BULUKUMBA – Keluarga almarhum Zainal Abidin (19) yang meninggal karena diduga menjadi korban kekerasan aparat meminta keadilan. Keluarga korban pun menuntut agar pelaku dihukum.

“Saya dan orang tuanya berharap pelaku juga dihukum,dan dipenjara juga dipecat,” kata Dahlia, tante korban saat ditemui jurnalis di rumah duka, Keluarahan Kalumeme Kecamatan Ujung Bulu, Selasa 7 Nopember 2017. Menurutnya lagi, keponakannya menderita luka dalam pada kepala setelah kejadian.

Luka itu lanjutnya diduga hantaman pesawat komunikasi HT milik oknum polisi berinisial AN saat operasi zebra. “Katanya dokter pecah katanya otak kecilnya”,ungkap Dahlia.

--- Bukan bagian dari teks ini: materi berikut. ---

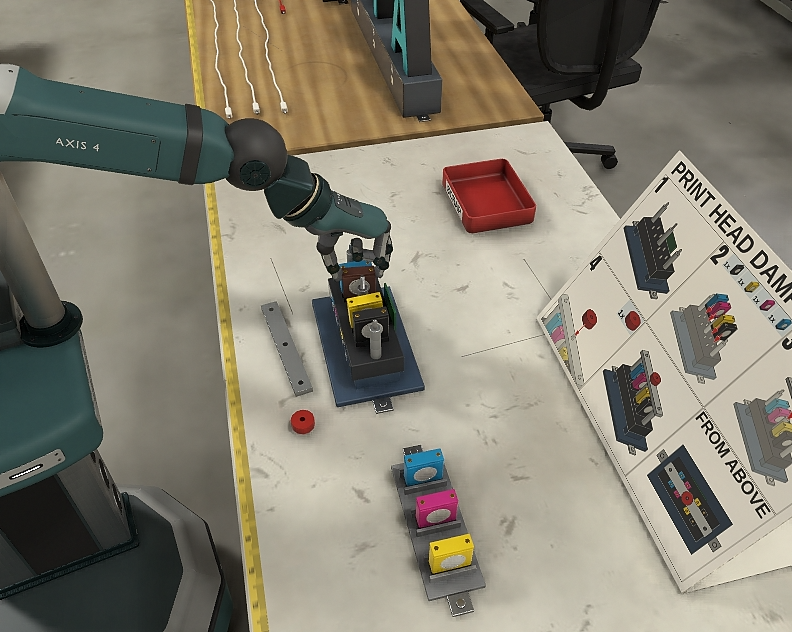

Keluarga pun masih terpukul atas kejadian itu. Mereka tak menyangka Zainal pergi begitu cepat. Orang tua korban Intan tak menyangka bila pamitnya Putra sulungnya untuk menonton kegiatan Road Race di kota Bulukumba hari sabtu lalu merupakan pertemuan terakhirnya dengan korban.

“Itumi kasian anakku paling sabar,semua tetangga disini na suka semua itu anakku”,sedih Intan. Intan mengaku saat anaknya pulang, dirinya mengaku tengah berada di pinggir laut menjemur rumput laut. Anak keduanya tiba tiba datang dan memberitahunya bila korban muntah.

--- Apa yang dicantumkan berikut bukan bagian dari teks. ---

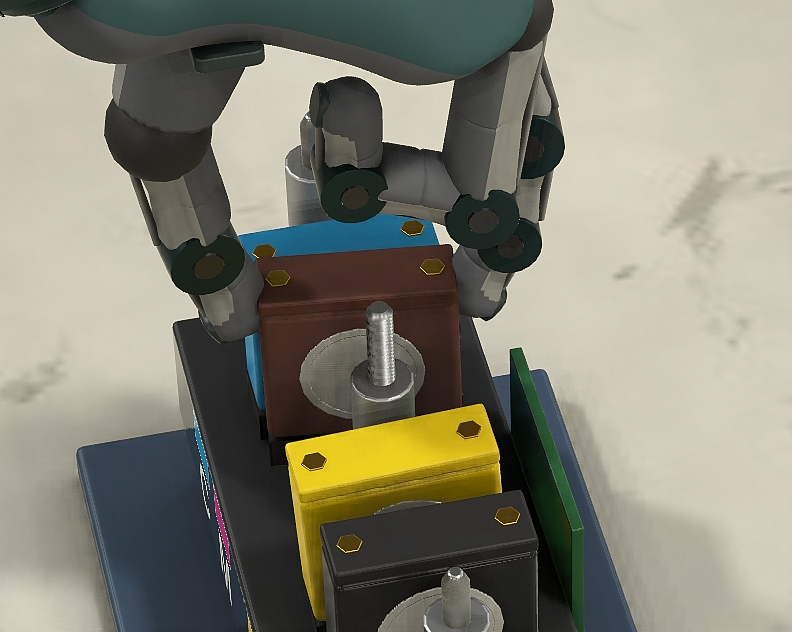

Intan bergegas pulang dan mendapati anaknya tengah tak sadarkan diri ,Intan dan kerabatnya telah mencoba untuk memberi pertolongan kepada korban dengan membawanya ke Puskesmas dan Rumah Sakit tapi nyatanya minggu siang nyawa Zainal tak tertolong. Sekalipun keluarga korban telah mengikhlaskan kematian korban,namun keluarga tetap meminta proses hukum kepada pelaku.

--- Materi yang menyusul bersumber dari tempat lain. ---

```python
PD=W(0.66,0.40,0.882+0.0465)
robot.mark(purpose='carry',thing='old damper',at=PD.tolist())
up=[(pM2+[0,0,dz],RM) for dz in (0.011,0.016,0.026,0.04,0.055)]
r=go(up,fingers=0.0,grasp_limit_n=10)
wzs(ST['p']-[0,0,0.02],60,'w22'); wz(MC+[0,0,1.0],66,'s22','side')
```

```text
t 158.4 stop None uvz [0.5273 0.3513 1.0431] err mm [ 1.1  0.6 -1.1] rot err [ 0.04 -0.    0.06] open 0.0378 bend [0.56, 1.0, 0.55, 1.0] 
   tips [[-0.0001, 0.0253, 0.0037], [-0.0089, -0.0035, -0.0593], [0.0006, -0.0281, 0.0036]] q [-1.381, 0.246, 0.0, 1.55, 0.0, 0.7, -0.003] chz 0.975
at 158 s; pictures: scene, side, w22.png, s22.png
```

Kapolres Bukukumba AKBP Anggi Naulifar Siregar menuturkan bahwa pelaku saat ini tengah ditahan dan juga tengah menjalani pemeriksaan di Provos.

“Pelaku sudah kami tahan,dan dikenakan pasal 359 ancaman maksimal 5 tahun”,jelasnya. Anggi menambahkan bahwa tidak ada unsur kesengajaan kepada korban.